The woman in the front seat didn’t respond. She stared out at the surrounding forest instead: infinite, impenetrable. She knew what awaited them. Yet another icy cold, draughty log cabin with a smoky wood-burning stove, and rats that scuttled under the floorboards. Yet another kitchen without running water, with mismatched chipped china and scorched crockery. An outhouse. Mia thought that she had left all that behind her, that Paradise would be the way out.

‘I know what you’re thinking,’ the man said, covering her hand with his. This won’t go on for ever.’

They came to a village: a lone tobacconist’s shop, now closed for the day, that was an agent for Svenska Spel, lotteries and sports betting; one pizzeria; a solitary cash-operated fuel pump.

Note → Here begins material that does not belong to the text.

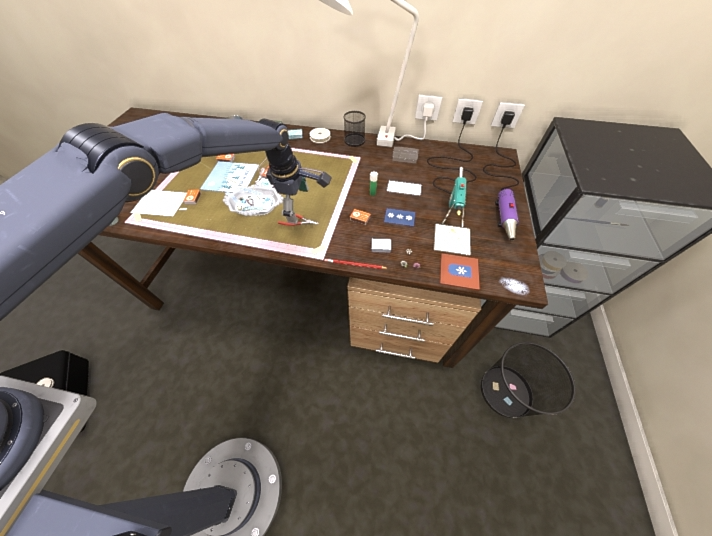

‘Are you okay for cash?’ Mia asked.

The man nodded and left the car. Mia hesitated momentarily, but decided to stretch her legs. They had been driving for ages and the children had fallen asleep in the back seat a long time ago. Frigid air greeted her as she got out, this certainly was the far north. She walked around the tiny service station and considered taking a leak there in the shadows behind the building, but decided not to. Stuffing her hands in her pockets, she felt cold metal and stiffened.

Mia pulled out the objects: two keys for bolt locks – an Assa-brand house key and a plastic Mickey Mouse key ring. Rebecka would be furious.

Who cared? They’d never see her again. She walked over to the trash can next to the pump to throw them away.

‘Mia, could you come here?’ her husband asked. ‘The children are awake.’

She stopped, why throw them away? For a few seconds she considered an option, recalling Annika Bengtzon’s words:
I’m going to continue to dig for dirt on Paradise.
She turned to her husband.

‘Do we have an envelope around here somewhere?’

He was just about to shut the car door and stopped in mid-motion.

‘Here? Why?’

‘The car-inspection certificates – aren’t they in the glove compartment? Could you hand me the envelope they’re in, along with the kids’ chewing gum?’

The man sighed and handed over what Mia had asked for. She quickly stuffed the keys in the envelope that had been slit open, popped a piece of bubble gum into her mouth and chewed it energetically for half a minute. Then she used the gum to seal the envelope and fished out a pen from an inside pocket.

‘My wallet too, please,’ she said.

Mia stuck four stamps in the upper right-hand corner, then wrote down a name and an address – Hantverkaregatan 32, courtyard building, three flights up. At the bottom edge she added:
The keys to Paradise. Sincerely, Mia.

‘Are you ready?’ Anders asked.

‘I just need to mail this,’ Mia replied and headed for the yellow mailbox.

 

SATURDAY 3 NOVEMBER

H
e heard the demonstration before he saw it: a dull roar of voices chanting something rhythmic with a steady beat. Cars came to a standstill, there was confusion and a certain amount of chaos. His senses grew more acute: it was almost time. He looked around, his gaze sweeping over the buildings – glass and sheet metal, bricks and mortar – and then landing on the pattern of triangles on the square in front of him. She would be coming. Sooner or later she would show up. It was vital to strike first, to have the upper hand. He shivered in the cold air: this was one fucking cold country.

Now he could see the procession. Six women led the way, carrying a banner and a poster of a leader who had been imprisoned. A crowd followed in their wake, mostly men, but there were some women and children as well. Thousands of people protesting against something or another. He stamped his feet, freezing in his thin jacket. Some young people set fire to a Turkish flag below him. It burned up quickly and the teenagers seemed to lose interest in the proceedings after that.

The masses invaded Sergelstorg, blotting out the triangular shapes on the ground. Now he could hear what they were chanting:
Turkish terrorism, Turkish terrorism.
Flags, banners and posters swayed in the wind. A speaker’s makeshift platform was set up and loudspeakers appeared. A Swedish man, probably a politician, began to speak.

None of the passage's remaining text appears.